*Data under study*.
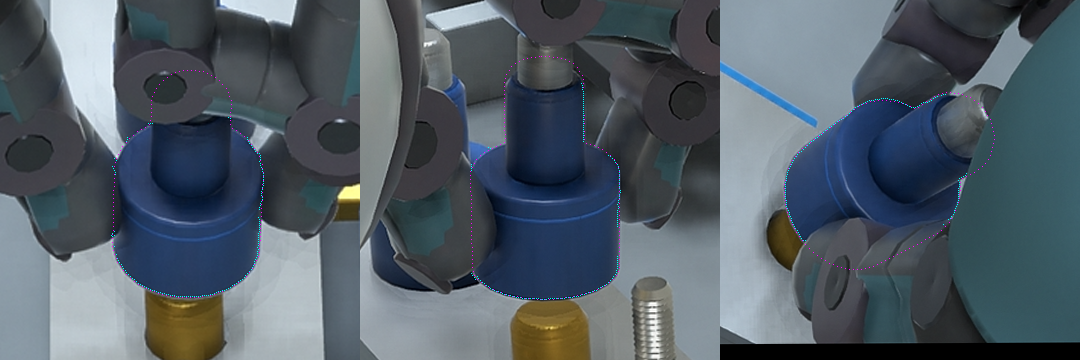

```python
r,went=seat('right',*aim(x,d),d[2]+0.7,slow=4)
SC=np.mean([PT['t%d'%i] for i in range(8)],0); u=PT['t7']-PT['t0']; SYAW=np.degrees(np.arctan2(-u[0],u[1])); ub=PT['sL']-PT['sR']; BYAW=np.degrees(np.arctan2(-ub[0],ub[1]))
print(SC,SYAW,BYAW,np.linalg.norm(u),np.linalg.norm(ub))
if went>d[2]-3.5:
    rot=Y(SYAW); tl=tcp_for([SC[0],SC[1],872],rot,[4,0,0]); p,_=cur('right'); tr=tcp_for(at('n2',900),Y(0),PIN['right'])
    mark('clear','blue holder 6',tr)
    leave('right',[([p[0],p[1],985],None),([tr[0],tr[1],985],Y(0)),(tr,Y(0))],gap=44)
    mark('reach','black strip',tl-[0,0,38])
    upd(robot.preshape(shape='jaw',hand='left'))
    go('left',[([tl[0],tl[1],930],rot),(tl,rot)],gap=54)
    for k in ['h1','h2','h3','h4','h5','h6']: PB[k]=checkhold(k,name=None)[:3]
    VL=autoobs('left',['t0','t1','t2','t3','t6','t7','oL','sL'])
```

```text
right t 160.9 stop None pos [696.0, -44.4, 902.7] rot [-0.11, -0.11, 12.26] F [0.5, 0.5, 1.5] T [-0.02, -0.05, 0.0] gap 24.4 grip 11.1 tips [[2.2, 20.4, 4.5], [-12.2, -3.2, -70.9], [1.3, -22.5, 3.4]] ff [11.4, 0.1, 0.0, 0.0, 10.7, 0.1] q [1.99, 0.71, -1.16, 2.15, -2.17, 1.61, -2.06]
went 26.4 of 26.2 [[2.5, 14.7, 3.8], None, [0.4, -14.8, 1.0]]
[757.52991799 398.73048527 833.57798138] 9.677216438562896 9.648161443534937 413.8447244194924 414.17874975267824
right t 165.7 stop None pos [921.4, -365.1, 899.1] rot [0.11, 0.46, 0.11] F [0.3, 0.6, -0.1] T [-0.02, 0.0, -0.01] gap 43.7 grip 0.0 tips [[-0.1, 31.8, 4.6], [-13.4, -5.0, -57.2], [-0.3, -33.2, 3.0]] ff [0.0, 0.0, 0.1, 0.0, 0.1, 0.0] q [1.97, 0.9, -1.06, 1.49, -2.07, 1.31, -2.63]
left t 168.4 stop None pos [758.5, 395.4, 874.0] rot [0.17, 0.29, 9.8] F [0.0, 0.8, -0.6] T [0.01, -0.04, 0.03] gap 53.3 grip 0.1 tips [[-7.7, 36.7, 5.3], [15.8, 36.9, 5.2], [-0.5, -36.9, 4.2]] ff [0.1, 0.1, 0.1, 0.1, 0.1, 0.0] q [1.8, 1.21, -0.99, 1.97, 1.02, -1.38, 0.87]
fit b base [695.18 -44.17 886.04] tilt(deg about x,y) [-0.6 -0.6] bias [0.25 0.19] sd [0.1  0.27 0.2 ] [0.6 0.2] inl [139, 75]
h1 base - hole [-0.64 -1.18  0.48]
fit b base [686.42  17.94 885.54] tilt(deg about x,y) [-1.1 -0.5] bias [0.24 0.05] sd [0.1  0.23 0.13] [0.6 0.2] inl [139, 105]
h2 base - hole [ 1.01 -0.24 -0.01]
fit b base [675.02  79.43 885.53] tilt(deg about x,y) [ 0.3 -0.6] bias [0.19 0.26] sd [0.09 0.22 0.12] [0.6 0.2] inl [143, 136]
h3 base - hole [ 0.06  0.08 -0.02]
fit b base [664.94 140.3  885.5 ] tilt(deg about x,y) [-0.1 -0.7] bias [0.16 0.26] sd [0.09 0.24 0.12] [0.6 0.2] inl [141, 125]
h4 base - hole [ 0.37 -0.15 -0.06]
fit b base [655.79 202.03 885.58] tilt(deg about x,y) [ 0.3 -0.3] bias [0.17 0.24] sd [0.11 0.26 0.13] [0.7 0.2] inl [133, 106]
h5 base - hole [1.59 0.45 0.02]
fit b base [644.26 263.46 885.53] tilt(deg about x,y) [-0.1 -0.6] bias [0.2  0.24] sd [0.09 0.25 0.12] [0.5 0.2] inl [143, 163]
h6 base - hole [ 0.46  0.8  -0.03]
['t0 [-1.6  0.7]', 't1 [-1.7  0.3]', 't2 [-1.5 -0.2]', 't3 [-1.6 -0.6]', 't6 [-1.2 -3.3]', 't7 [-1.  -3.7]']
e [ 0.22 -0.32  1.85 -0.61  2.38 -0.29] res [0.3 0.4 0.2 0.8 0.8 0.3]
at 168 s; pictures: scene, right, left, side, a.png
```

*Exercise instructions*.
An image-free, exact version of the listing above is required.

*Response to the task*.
```python
r,went=seat('right',*aim(x,d),d[2]+0.7,slow=4)
SC=np.mean([PT['t%d'%i] for i in range(8)],0); u=PT['t7']-PT['t0']; SYAW=np.degrees(np.arctan2(-u[0],u[1])); ub=PT['sL']-PT['sR']; BYAW=np.degrees(np.arctan2(-ub[0],ub[1]))
print(SC,SYAW,BYAW,np.linalg.norm(u),np.linalg.norm(ub))
if went>d[2]-3.5:
    rot=Y(SYAW); tl=tcp_for([SC[0],SC[1],872],rot,[4,0,0]); p,_=cur('right'); tr=tcp_for(at('n2',900),Y(0),PIN['right'])
    mark('clear','blue holder 6',tr)
    leave('right',[([p[0],p[1],985],None),([tr[0],tr[1],985],Y(0)),(tr,Y(0))],gap=44)
    mark('reach','black strip',tl-[0,0,38])
    upd(robot.preshape(shape='jaw',hand='left'))
    go('left',[([tl[0],tl[1],930],rot),(tl,rot)],gap=54)
    for k in ['h1','h2','h3','h4','h5','h6']: PB[k]=checkhold(k,name=None)[:3]
    VL=autoobs('left',['t0','t1','t2','t3','t6','t7','oL','sL'])
```

```text
right t 160.9 stop None pos [696.0, -44.4, 902.7] rot [-0.11, -0.11, 12.26] F [0.5, 0.5, 1.5] T [-0.02, -0.05, 0.0] gap 24.4 grip 11.1 tips [[2.2, 20.4, 4.5], [-12.2, -3.2, -70.9], [1.3, -22.5, 3.4]] ff [11.4, 0.1, 0.0, 0.0, 10.7, 0.1] q [1.99, 0.71, -1.16, 2.15, -2.17, 1.61, -2.06]
went 26.4 of 26.2 [[2.5, 14.7, 3.8], None, [0.4, -14.8, 1.0]]
[757.52991799 398.73048527 833.57798138] 9.677216438562896 9.648161443534937 413.8447244194924 414.17874975267824
right t 165.7 stop None pos [921.4, -365.1, 899.1] rot [0.11, 0.46, 0.11] F [0.3, 0.6, -0.1] T [-0.02, 0.0, -0.01] gap 43.7 grip 0.0 tips [[-0.1, 31.8, 4.6], [-13.4, -5.0, -57.2], [-0.3, -33.2, 3.0]] ff [0.0, 0.0, 0.1, 0.0, 0.1, 0.0] q [1.97, 0.9, -1.06, 1.49, -2.07, 1.31, -2.63]
left t 168.4 stop None pos [758.5, 395.4, 874.0] rot [0.17, 0.29, 9.8] F [0.0, 0.8, -0.6] T [0.01, -0.04, 0.03] gap 53.3 grip 0.1 tips [[-7.7, 36.7, 5.3], [15.8, 36.9, 5.2], [-0.5, -36.9, 4.2]] ff [0.1, 0.1, 0.1, 0.1, 0.1, 0.0] q [1.8, 1.21, -0.99, 1.97, 1.02, -1.38, 0.87]
fit b base [695.18 -44.17 886.04] tilt(deg about x,y) [-0.6 -0.6] bias [0.25 0.19] sd [0.1  0.27 0.2 ] [0.6 0.2] inl [139, 75]
h1 base - hole [-0.64 -1.18  0.48]
fit b base [686.42  17.94 885.54] tilt(deg about x,y) [-1.1 -0.5] bias [0.24 0.05] sd [0.1  0.23 0.13] [0.6 0.2] inl [139, 105]
h2 base - hole [ 1.01 -0.24 -0.01]
fit b base [675.02  79.43 885.53] tilt(deg about x,y) [ 0.3 -0.6] bias [0.19 0.26] sd [0.09 0.22 0.12] [0.6 0.2] inl [143, 136]
h3 base - hole [ 0.06  0.08 -0.02]
fit b base [664.94 140.3  885.5 ] tilt(deg about x,y) [-0.1 -0.7] bias [0.16 0.26] sd [0.09 0.24 0.12] [0.6 0.2] inl [141, 125]
h4 base - hole [ 0.37 -0.15 -0.06]
fit b base [655.79 202.03 885.58] tilt(deg about x,y) [ 0.3 -0.3] bias [0.17 0.24] sd [0.11 0.26 0.13] [0.7 0.2] inl [133, 106]
h5 base - hole [1.59 0.45 0.02]
fit b base [644.26 263.46 885.53] tilt(deg about x,y) [-0.1 -0.6] bias [0.2  0.24] sd [0.09 0.25 0.12] [0.5 0.2] inl [143, 163]
h6 base - hole [ 0.46  0.8  -0.03]
['t0 [-1.6  0.7]', 't1 [-1.7  0.3]', 't2 [-1.5 -0.2]', 't3 [-1.6 -0.6]', 't6 [-1.2 -3.3]', 't7 [-1.  -3.7]']
e [ 0.22 -0.32  1.85 -0.61  2.38 -0.29] res [0.3 0.4 0.2 0.8 0.8 0.3]
at 168 s; pictures: scene, right, left, side, a.png
```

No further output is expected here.